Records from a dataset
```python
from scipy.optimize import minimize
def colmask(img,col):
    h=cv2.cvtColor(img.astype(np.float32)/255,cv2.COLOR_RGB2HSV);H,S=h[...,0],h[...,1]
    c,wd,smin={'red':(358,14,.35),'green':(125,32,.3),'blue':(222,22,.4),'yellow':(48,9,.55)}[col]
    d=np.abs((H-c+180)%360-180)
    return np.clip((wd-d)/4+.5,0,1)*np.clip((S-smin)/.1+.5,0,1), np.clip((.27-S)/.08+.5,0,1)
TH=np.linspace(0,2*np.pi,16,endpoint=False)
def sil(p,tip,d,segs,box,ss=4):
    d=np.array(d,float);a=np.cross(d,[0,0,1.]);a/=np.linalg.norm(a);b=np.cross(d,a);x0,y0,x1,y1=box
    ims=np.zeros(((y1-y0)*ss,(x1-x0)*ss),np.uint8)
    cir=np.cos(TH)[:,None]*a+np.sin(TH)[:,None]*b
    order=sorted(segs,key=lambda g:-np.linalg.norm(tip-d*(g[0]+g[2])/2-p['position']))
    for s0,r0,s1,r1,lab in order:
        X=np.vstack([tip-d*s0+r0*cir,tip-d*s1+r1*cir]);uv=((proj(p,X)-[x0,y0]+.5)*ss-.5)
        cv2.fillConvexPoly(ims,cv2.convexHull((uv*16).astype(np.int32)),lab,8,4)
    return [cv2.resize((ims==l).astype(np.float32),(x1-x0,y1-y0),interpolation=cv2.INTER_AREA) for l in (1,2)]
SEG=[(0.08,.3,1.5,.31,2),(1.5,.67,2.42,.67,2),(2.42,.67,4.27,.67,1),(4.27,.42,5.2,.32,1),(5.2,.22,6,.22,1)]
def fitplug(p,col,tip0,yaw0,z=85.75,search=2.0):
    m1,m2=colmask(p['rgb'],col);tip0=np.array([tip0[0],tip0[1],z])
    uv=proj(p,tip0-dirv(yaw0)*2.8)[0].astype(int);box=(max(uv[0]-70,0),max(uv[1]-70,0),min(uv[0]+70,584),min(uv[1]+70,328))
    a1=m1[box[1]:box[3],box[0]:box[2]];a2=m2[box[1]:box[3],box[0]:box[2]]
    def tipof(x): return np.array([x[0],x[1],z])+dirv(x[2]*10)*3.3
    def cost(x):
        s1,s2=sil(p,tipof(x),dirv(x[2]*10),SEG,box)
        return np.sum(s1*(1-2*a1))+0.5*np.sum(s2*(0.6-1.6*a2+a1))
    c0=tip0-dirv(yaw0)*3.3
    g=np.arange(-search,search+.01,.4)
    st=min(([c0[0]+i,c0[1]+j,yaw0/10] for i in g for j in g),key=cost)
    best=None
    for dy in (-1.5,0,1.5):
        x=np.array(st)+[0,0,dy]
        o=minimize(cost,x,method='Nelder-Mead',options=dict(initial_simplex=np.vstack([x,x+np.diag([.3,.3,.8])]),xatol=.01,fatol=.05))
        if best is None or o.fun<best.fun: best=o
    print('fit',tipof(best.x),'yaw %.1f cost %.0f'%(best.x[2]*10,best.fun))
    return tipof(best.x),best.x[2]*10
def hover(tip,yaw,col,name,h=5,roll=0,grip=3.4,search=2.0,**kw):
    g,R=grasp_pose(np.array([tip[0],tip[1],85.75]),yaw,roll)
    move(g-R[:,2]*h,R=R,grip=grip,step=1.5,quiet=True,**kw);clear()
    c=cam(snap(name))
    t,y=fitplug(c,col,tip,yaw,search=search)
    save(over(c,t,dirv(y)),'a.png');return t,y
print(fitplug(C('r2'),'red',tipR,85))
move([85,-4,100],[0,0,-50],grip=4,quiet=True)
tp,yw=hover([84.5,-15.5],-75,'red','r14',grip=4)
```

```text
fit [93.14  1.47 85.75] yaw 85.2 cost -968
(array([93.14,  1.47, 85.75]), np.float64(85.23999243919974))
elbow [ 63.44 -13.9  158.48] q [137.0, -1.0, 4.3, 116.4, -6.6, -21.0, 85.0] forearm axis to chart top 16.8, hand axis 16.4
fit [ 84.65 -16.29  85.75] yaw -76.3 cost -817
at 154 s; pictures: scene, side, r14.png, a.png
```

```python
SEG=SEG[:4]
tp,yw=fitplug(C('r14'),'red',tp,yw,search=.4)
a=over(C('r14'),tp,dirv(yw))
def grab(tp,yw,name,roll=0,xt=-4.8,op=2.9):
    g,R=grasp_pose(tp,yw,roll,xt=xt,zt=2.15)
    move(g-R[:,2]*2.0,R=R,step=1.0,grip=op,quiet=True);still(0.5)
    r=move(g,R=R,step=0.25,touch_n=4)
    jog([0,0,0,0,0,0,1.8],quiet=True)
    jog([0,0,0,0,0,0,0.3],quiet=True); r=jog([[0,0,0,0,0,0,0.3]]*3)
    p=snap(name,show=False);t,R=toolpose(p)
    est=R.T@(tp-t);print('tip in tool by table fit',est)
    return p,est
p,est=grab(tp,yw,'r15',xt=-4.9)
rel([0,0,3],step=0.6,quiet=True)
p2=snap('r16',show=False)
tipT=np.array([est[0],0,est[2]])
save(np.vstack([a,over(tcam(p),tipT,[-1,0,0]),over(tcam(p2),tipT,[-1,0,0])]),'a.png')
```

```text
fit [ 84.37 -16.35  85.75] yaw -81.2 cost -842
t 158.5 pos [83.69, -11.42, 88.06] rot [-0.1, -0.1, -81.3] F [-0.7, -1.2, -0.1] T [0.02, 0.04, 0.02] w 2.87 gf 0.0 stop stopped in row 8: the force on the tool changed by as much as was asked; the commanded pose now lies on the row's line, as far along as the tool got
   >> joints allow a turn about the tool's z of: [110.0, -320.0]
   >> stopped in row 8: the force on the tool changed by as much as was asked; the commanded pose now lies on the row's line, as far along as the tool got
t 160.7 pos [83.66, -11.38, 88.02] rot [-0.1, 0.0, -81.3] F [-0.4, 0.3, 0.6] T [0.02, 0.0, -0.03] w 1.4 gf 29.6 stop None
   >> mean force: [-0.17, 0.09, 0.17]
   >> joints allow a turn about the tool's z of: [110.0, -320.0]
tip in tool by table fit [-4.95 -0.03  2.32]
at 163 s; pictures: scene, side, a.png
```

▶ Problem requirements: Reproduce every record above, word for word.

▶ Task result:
```python
from scipy.optimize import minimize
def colmask(img,col):
    h=cv2.cvtColor(img.astype(np.float32)/255,cv2.COLOR_RGB2HSV);H,S=h[...,0],h[...,1]
    c,wd,smin={'red':(358,14,.35),'green':(125,32,.3),'blue':(222,22,.4),'yellow':(48,9,.55)}[col]
    d=np.abs((H-c+180)%360-180)
    return np.clip((wd-d)/4+.5,0,1)*np.clip((S-smin)/.1+.5,0,1), np.clip((.27-S)/.08+.5,0,1)
TH=np.linspace(0,2*np.pi,16,endpoint=False)
def sil(p,tip,d,segs,box,ss=4):
    d=np.array(d,float);a=np.cross(d,[0,0,1.]);a/=np.linalg.norm(a);b=np.cross(d,a);x0,y0,x1,y1=box
    ims=np.zeros(((y1-y0)*ss,(x1-x0)*ss),np.uint8)
    cir=np.cos(TH)[:,None]*a+np.sin(TH)[:,None]*b
    order=sorted(segs,key=lambda g:-np.linalg.norm(tip-d*(g[0]+g[2])/2-p['position']))
    for s0,r0,s1,r1,lab in order:
        X=np.vstack([tip-d*s0+r0*cir,tip-d*s1+r1*cir]);uv=((proj(p,X)-[x0,y0]+.5)*ss-.5)
        cv2.fillConvexPoly(ims,cv2.convexHull((uv*16).astype(np.int32)),lab,8,4)
    return [cv2.resize((ims==l).astype(np.float32),(x1-x0,y1-y0),interpolation=cv2.INTER_AREA) for l in (1,2)]
SEG=[(0.08,.3,1.5,.31,2),(1.5,.67,2.42,.67,2),(2.42,.67,4.27,.67,1),(4.27,.42,5.2,.32,1),(5.2,.22,6,.22,1)]
def fitplug(p,col,tip0,yaw0,z=85.75,search=2.0):
    m1,m2=colmask(p['rgb'],col);tip0=np.array([tip0[0],tip0[1],z])
    uv=proj(p,tip0-dirv(yaw0)*2.8)[0].astype(int);box=(max(uv[0]-70,0),max(uv[1]-70,0),min(uv[0]+70,584),min(uv[1]+70,328))
    a1=m1[box[1]:box[3],box[0]:box[2]];a2=m2[box[1]:box[3],box[0]:box[2]]
    def tipof(x): return np.array([x[0],x[1],z])+dirv(x[2]*10)*3.3
    def cost(x):
        s1,s2=sil(p,tipof(x),dirv(x[2]*10),SEG,box)
        return np.sum(s1*(1-2*a1))+0.5*np.sum(s2*(0.6-1.6*a2+a1))
    c0=tip0-dirv(yaw0)*3.3
    g=np.arange(-search,search+.01,.4)
    st=min(([c0[0]+i,c0[1]+j,yaw0/10] for i in g for j in g),key=cost)
    best=None
    for dy in (-1.5,0,1.5):
        x=np.array(st)+[0,0,dy]
        o=minimize(cost,x,method='Nelder-Mead',options=dict(initial_simplex=np.vstack([x,x+np.diag([.3,.3,.8])]),xatol=.01,fatol=.05))
        if best is None or o.fun<best.fun: best=o
    print('fit',tipof(best.x),'yaw %.1f cost %.0f'%(best.x[2]*10,best.fun))
    return tipof(best.x),best.x[2]*10
def hover(tip,yaw,col,name,h=5,roll=0,grip=3.4,search=2.0,**kw):
    g,R=grasp_pose(np.array([tip[0],tip[1],85.75]),yaw,roll)
    move(g-R[:,2]*h,R=R,grip=grip,step=1.5,quiet=True,**kw);clear()
    c=cam(snap(name))
    t,y=fitplug(c,col,tip,yaw,search=search)
    save(over(c,t,dirv(y)),'a.png');return t,y
print(fitplug(C('r2'),'red',tipR,85))
move([85,-4,100],[0,0,-50],grip=4,quiet=True)
tp,yw=hover([84.5,-15.5],-75,'red','r14',grip=4)
```

```text
fit [93.14  1.47 85.75] yaw 85.2 cost -968
(array([93.14,  1.47, 85.75]), np.float64(85.23999243919974))
elbow [ 63.44 -13.9  158.48] q [137.0, -1.0, 4.3, 116.4, -6.6, -21.0, 85.0] forearm axis to chart top 16.8, hand axis 16.4
fit [ 84.65 -16.29  85.75] yaw -76.3 cost -817
at 154 s; pictures: scene, side, r14.png, a.png
```

```python
SEG=SEG[:4]
tp,yw=fitplug(C('r14'),'red',tp,yw,search=.4)
a=over(C('r14'),tp,dirv(yw))
def grab(tp,yw,name,roll=0,xt=-4.8,op=2.9):
    g,R=grasp_pose(tp,yw,roll,xt=xt,zt=2.15)
    move(g-R[:,2]*2.0,R=R,step=1.0,grip=op,quiet=True);still(0.5)
    r=move(g,R=R,step=0.25,touch_n=4)
    jog([0,0,0,0,0,0,1.8],quiet=True)
    jog([0,0,0,0,0,0,0.3],quiet=True); r=jog([[0,0,0,0,0,0,0.3]]*3)
    p=snap(name,show=False);t,R=toolpose(p)
    est=R.T@(tp-t);print('tip in tool by table fit',est)
    return p,est
p,est=grab(tp,yw,'r15',xt=-4.9)
rel([0,0,3],step=0.6,quiet=True)
p2=snap('r16',show=False)
tipT=np.array([est[0],0,est[2]])
save(np.vstack([a,over(tcam(p),tipT,[-1,0,0]),over(tcam(p2),tipT,[-1,0,0])]),'a.png')
```

```text
fit [ 84.37 -16.35  85.75] yaw -81.2 cost -842
t 158.5 pos [83.69, -11.42, 88.06] rot [-0.1, -0.1, -81.3] F [-0.7, -1.2, -0.1] T [0.02, 0.04, 0.02] w 2.87 gf 0.0 stop stopped in row 8: the force on the tool changed by as much as was asked; the commanded pose now lies on the row's line, as far along as the tool got
   >> joints allow a turn about the tool's z of: [110.0, -320.0]
   >> stopped in row 8: the force on the tool changed by as much as was asked; the commanded pose now lies on the row's line, as far along as the tool got
t 160.7 pos [83.66, -11.38, 88.02] rot [-0.1, 0.0, -81.3] F [-0.4, 0.3, 0.6] T [0.02, 0.0, -0.03] w 1.4 gf 29.6 stop None
   >> mean force: [-0.17, 0.09, 0.17]
   >> joints allow a turn about the tool's z of: [110.0, -320.0]
tip in tool by table fit [-4.95 -0.03  2.32]
at 163 s; pictures: scene, side, a.png
```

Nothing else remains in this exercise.